We have an action on which we want to apply Least action principle.

$$ S=\int_{t_i}^{t_f} L(q,\dot{q},t)dt$$

We assume that $t \mapsto q(t)$ is the function that will extremise the action, thus if we replace :

$$q(t) \rightarrow q(t)+\delta q(t)$$

with $ \delta q(t_i)=\delta q(t_f)=0$

We will have at first order in $\delta q$ the variation of the action that will be zero.

$$ \delta S = \int_{t_i}^{t_f} \frac{\partial L}{\partial q} \delta q + \frac{\partial L}{\partial \dot{q}} \delta \dot{q} = 0 $$

And we say that because : $ \delta \frac{dx}{dt} = \frac{d \delta x}{dt} $, we can integer by part (the boundary term vanish because of (*)): $$ \delta S = \int_{t_i}^{t_f} (\frac{\partial L}{\partial q} - \frac{d}{dt} \frac{\partial L}{\partial \dot{q}} )\delta q = 0 $$

---

My question :

It makes sense to me to say that, as :

$$q(t) \rightarrow q(t)+\delta q(t)$$

then by derivation I will have :

$$\dot{q}(t) \rightarrow \dot{q}(t)+\frac{d}{dt} \delta q(t)$$

We immediately find that $ \delta \frac{dx}{dt} = \frac{d \delta x}{dt} $, so it seems to be very general for any transformation.

But my teacher said it could'nt be the case for any transformation. I don't see why ??

What's more, just to understand :

In a Lagrangian, we consider $q(t)$ and $\dot{q}(t)$ as independant variables, because at a given point, if I have a value of a function, its derivative can take any values.

But the functions $q$ and $\dot{q}$ are not independant functions (they are linked by derivative operation).

So, we always have $\delta q(t)$ and $\delta \dot{q}(t)$ that are independant, and to proove that $ \delta \frac{dx}{dt} = \frac{d \delta x}{dt} $, we use the "trick" that, the functions associated are not independant.

In a sense, we "go" in the function space where functions are not independent and then we go back in "variable" spaces where they are independent.

Am I right ? And why did my teacher said that $ \delta \frac{dx}{dt} = \frac{d \delta x}{dt} $ is not always true, was him wrong?

Answer 1

The $\delta$ "symbol" can be viewed as an operator.

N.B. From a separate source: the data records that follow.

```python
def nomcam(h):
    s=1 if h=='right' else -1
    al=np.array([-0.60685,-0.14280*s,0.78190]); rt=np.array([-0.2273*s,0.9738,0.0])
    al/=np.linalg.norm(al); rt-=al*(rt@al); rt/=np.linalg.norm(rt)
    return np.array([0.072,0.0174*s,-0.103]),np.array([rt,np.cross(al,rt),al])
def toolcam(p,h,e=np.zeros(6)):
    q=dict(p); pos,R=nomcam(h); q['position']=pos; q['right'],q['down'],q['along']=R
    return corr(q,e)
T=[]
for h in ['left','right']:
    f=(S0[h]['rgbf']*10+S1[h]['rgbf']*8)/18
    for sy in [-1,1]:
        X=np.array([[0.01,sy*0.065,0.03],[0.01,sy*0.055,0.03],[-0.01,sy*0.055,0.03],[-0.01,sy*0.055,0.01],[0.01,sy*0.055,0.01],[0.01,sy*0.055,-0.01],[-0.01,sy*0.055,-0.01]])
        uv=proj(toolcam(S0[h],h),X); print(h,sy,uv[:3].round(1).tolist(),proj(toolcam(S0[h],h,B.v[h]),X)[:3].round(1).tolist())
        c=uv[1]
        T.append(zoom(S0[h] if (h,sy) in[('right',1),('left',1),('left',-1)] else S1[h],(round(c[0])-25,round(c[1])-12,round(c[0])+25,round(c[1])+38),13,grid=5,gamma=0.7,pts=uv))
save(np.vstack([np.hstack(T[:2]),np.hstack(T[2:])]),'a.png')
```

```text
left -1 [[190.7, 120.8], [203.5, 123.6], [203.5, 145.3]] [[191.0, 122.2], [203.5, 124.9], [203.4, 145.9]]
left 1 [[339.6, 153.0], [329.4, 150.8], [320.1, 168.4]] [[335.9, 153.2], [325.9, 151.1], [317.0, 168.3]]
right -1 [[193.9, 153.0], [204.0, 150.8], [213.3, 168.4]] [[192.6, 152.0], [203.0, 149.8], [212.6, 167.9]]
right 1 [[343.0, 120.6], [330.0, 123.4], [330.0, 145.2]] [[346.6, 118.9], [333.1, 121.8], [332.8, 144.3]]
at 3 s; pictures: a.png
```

When you are talking about variations, what you actially have is a family of curves $$ q_\epsilon(t), $$ where $q_{\epsilon=0}(t)$ is the physically realized curve. If $F[q]$ is a function or functional of the curve, then we write $$\delta F[q]=\frac{d}{d\epsilon}(F[q_\epsilon])|_{\epsilon=0},$$ so in particular, $\delta q(t)=\frac{d}{d\epsilon}q_\epsilon(t)$ at $\epsilon=0$.

Therefore, we have $$\delta \dot{q}(t)=\frac{d}{d\epsilon}(\dot{q}(\epsilon,t))=\frac{\partial^2}{\partial\epsilon\partial t}q(\epsilon,t)=\frac{\partial}{\partial t\partial\epsilon}q(\epsilon,t), $$ where the $\epsilon$-derivatives are evaluated at 0. We could switch to partials because $\epsilon$ and $t$ are completely independent variables.

So if the function $q(\epsilon,t)=q_\epsilon(t)$ is well-behaved enough to exchange the partials (we take this to be $C^\infty$ usually, so it is), then this identity stands.

One example I know where this is not true is in general relativity, for field-theoretic use of the variational principle. There we use covariant derivatives, and if the metric is the field to be varied, then the variational $\delta$ derivative is not exchangeable with the covariant derivative $\nabla$, because $\nabla$ itself depends on the metric.